Rani menambahkan, ableisme (ableism) berasal dari kata able (mampu), istilah ini merujuk pada orang yang memandang orang lain dari mampu atau tidaknya. Ableisme cenderung menilai penyandang disabilitas sebagai orang yang tidak mampu melakukan berbagai hal.

Ableisme adalah salah satu prasangka sosial yang sebenarnya menjadi tantangan yang cukup mendasar karena ini terkait dengan paradigma atau cara pandang,” terang Rani.

2 dari 4 halaman

Seni Disabilitas Tumbuhkan Solidaritas

Seni disabilitas, lanjut Rani, dapat menumbuhkan empati dan solidaritas para penyandang disabilitas untuk menepis paradigma ableisme yang ada.

“Kita percaya bahwa seni disabilitas itu punya kelenturan untuk menumbuhkan empati, keterhubungan, dan solidaritas.
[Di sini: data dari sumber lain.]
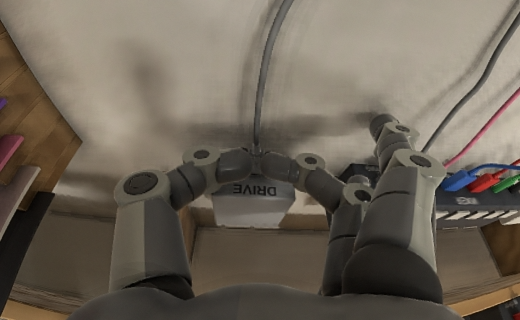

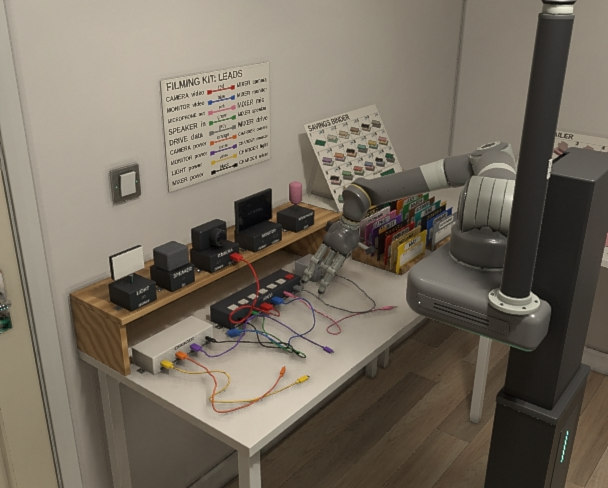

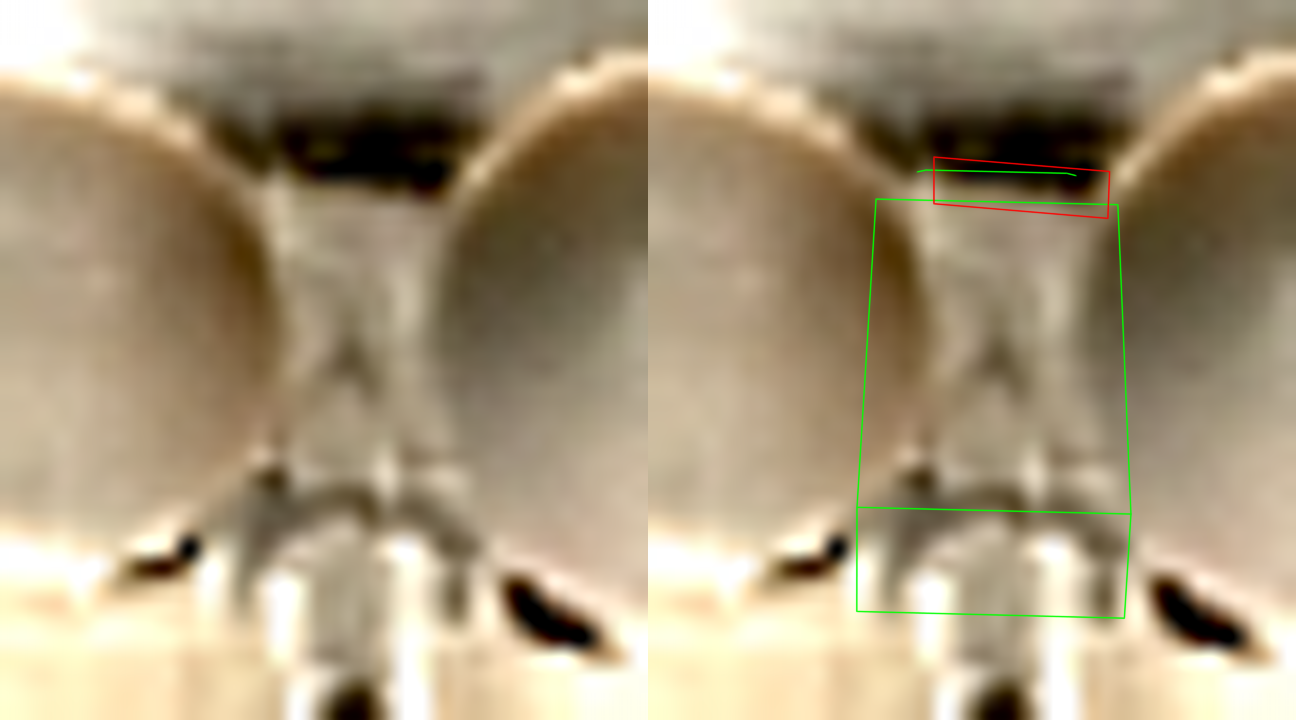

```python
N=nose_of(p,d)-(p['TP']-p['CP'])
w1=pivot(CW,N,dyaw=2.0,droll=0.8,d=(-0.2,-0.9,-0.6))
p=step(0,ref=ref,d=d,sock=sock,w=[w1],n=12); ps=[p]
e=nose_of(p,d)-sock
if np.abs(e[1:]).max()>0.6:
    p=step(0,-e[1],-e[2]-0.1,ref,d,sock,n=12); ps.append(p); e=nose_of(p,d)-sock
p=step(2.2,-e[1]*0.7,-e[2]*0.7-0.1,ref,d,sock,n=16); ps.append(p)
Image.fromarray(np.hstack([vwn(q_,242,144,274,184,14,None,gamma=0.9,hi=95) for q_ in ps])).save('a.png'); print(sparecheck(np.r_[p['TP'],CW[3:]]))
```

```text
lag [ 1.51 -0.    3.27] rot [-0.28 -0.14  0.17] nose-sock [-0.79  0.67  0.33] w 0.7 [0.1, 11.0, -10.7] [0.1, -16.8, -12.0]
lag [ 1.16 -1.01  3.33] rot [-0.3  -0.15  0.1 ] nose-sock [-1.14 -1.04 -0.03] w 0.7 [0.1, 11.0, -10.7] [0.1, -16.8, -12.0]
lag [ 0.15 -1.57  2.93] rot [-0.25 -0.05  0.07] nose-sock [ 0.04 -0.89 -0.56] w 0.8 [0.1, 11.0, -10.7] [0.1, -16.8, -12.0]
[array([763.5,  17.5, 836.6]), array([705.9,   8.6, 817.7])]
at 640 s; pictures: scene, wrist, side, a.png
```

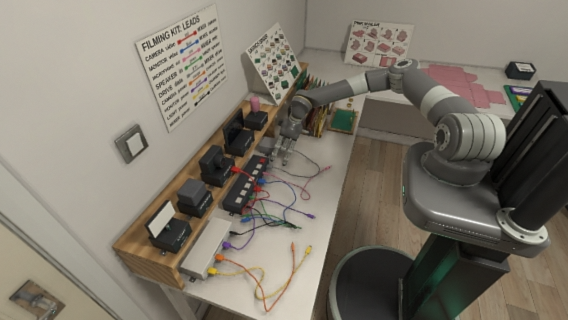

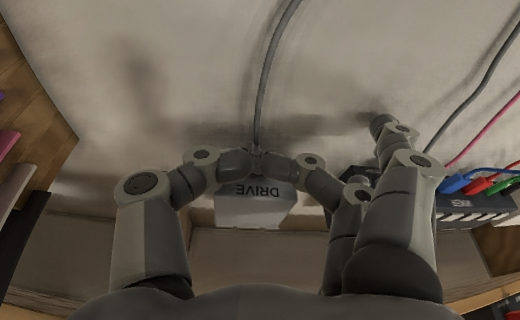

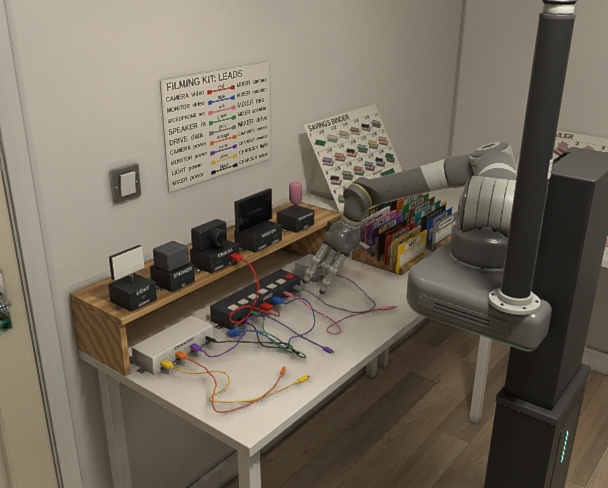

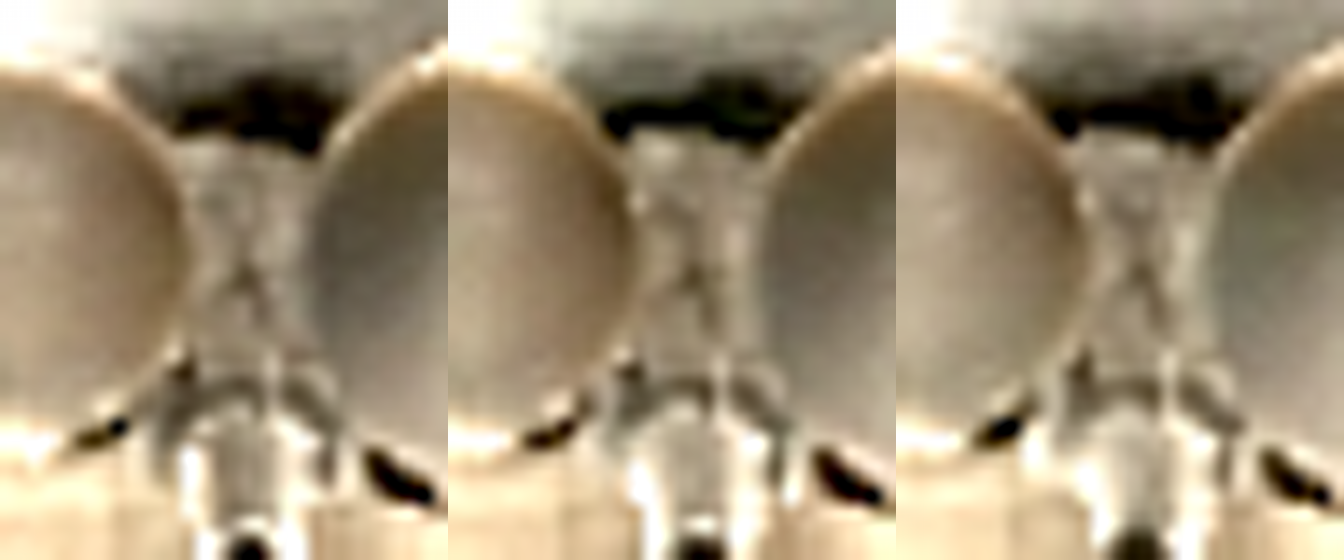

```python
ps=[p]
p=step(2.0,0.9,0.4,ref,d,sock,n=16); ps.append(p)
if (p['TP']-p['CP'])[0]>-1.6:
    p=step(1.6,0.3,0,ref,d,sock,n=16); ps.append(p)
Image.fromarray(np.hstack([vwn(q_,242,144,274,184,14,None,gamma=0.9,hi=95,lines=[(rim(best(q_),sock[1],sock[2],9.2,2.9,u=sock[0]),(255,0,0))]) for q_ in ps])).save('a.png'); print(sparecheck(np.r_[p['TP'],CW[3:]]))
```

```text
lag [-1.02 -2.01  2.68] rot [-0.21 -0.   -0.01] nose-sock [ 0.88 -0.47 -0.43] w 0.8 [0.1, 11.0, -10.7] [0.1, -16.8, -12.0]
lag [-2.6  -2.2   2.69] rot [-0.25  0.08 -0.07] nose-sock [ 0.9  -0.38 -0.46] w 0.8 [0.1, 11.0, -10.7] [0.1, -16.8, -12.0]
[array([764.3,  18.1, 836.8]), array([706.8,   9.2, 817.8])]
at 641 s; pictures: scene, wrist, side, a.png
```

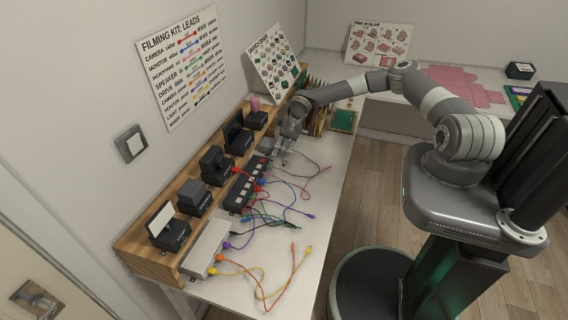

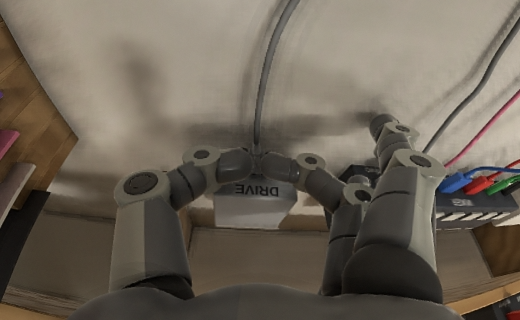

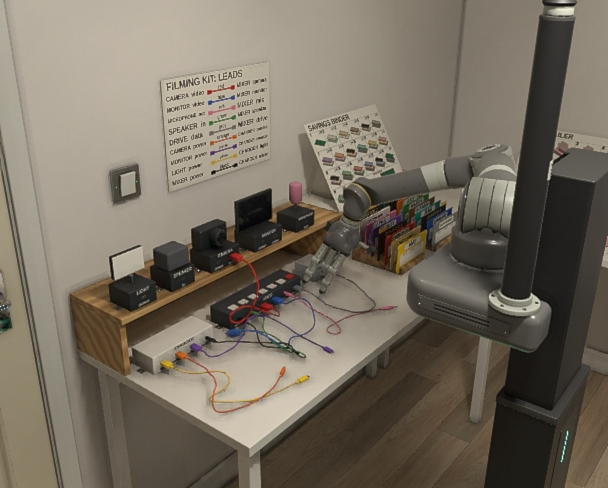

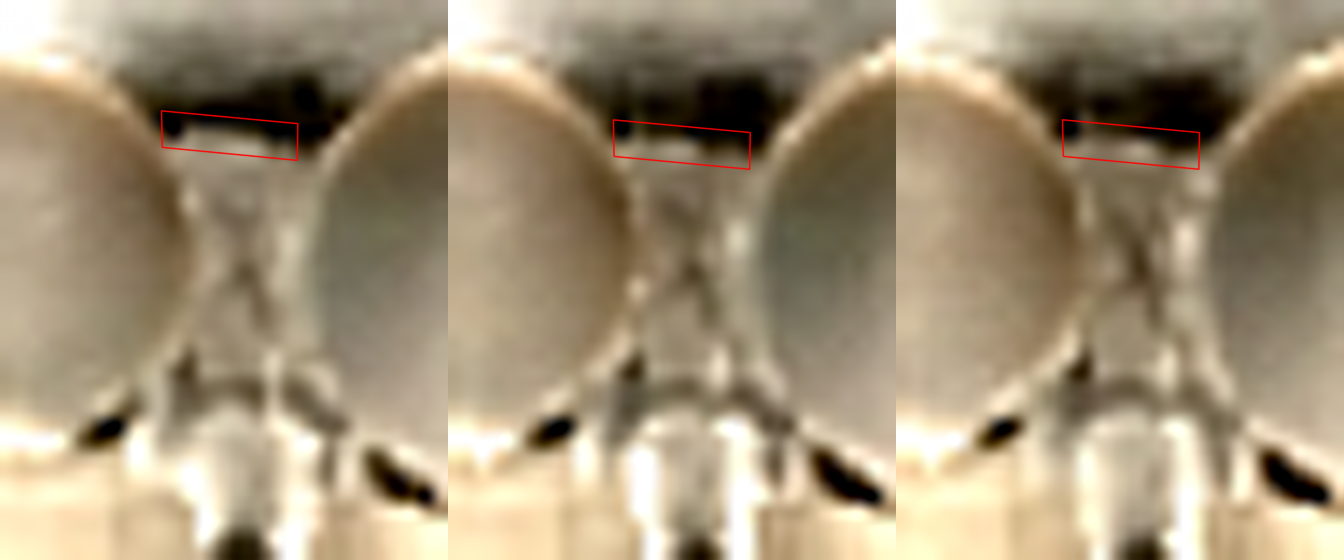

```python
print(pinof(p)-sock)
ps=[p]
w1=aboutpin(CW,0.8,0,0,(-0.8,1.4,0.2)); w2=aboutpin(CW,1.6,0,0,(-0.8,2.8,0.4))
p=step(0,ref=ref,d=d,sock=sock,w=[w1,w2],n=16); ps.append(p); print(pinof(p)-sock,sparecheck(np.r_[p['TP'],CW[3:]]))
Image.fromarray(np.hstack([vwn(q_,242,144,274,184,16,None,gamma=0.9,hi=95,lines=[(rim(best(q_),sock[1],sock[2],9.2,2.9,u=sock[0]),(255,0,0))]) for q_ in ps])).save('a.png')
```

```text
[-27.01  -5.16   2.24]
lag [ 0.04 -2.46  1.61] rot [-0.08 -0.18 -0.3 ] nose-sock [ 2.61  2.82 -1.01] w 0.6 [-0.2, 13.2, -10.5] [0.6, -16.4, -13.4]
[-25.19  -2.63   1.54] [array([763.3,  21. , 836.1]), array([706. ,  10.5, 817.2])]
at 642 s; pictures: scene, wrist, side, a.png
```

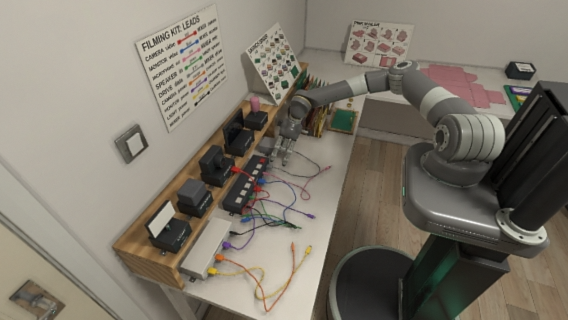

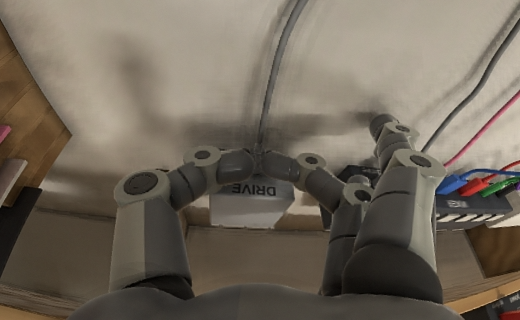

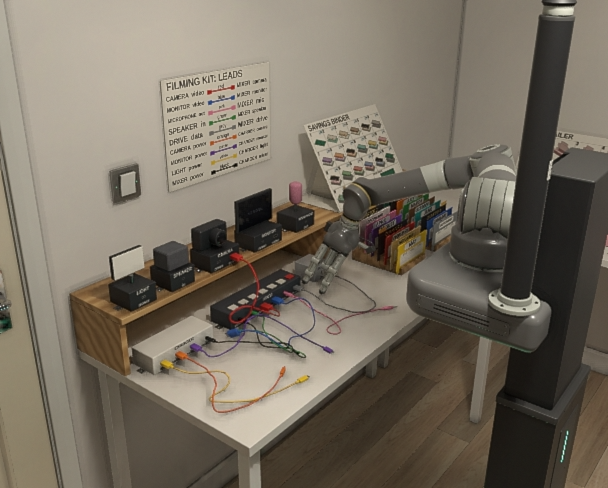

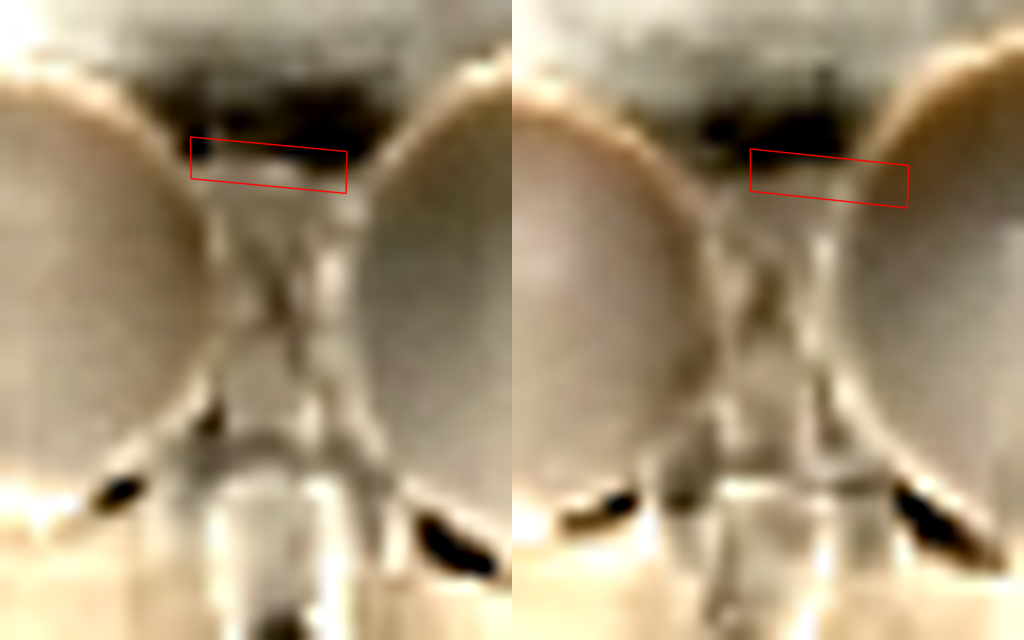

Jadi sebagai salah satu cara bagaimana kita bisa menantang paradigma ableisme itu,” ucap Rani.

“Teman-teman tentu punya cara dan kekuatannya masing-masing untuk bagaimana kita sama-sama menciptakan lingkungan yang lebih inklusif untuk kita semua.”

Guna menggaungkan seni disabilitas, JDA telah melakukan berbagai kegiatan termasuk kolaborasi karya, pameran rutin setiap tahun, dan pelibatan seniman internasional.

3 dari 4 halaman

Pemetaan Penari Disabilitas di Indonesia

Dalam kesempatan yang sama, Putri Raharjo dari Nalitari sekaligus mewakili We Are Epic dan Ballet.ID mengungkap hasil pemetaan penari disabilitas di Indonesia.

Menurutnya, pada 2023, We Are Epic didanai oleh British Council untuk menemukan penari disabilitas di empat pulau besar di Indonesia. Yakni di Jawa, Sumatera, Sulawesi, dan Kalimantan.

Dalam penelitian berjudul Discovering Disabled Dance Talent Across Indonesia pihak Putri menemukan ada 137 penari disabilitas di Indonesia dengan rincian:

  • Jawa: 92 penari
  • Sumatera: 25 penari
  • Sulawesi: 17 penari
  • Kalimantan: 3 penari.

“Meski tidak termasuk dalam kategori penari, kami juga menemukan 32 orang disabilitas dan organisasi profesional lain dengan latar belakang seni,” jelas Putri.

Dia menambahkan, 137 penari tersebar di 25 lokasi utama yang berbeda di seluruh kepulauan. Mayoritas penari dan organisasi berlokasi di dekat kota besar dan 96 persen individu terkait dengan organisasi atau lembaga swadaya masyarakat (LSM).

4 dari 4 halaman

Penari Disabilitas Didominasi Usia Muda

Penelitian juga mengungkap bahwa 137 penari termasuk dalam kelompok usia antara 6 hingga 44 tahun. Dan usia rata-rata mereka adalah 19 tahun.

Semua peserta mengidentifikasi diri mereka sebagai penyandang disabilitas dengan rincian sebagai berikut:

  • Neurodivergent: 3,6 persen
  • Visual impairment: 4,4 persen
  • Learning disabled 6,6 persen
  • Hearing impaired: 35,0 persen
  • Down syndrome: 38,0 persen
  • Disabilitas fisik: 12,4 persen.

“Lebih dari 75 persen (111) penari mengatakan mereka menari sebagai hobi dan sebagai bagian dari kegiatan budaya, pendidikan atau organisasi.”

“Kurang dari 25 persen (26) penari mengatakan mereka dibayar sebagai penari profesional,” jelas Putri.

Dari penelitian itu, ditemukan berbagai tantangan yang dihadapi oleh para penari disabilitas. Salah satunya, sejalan dengan yang disampaikan oleh Rani, yakni ableisme.

“Masyarakat di Indonesia masih memandang disabilitas sebagai orang yang tidak mampu dan seperti orang luar,” kata Putri.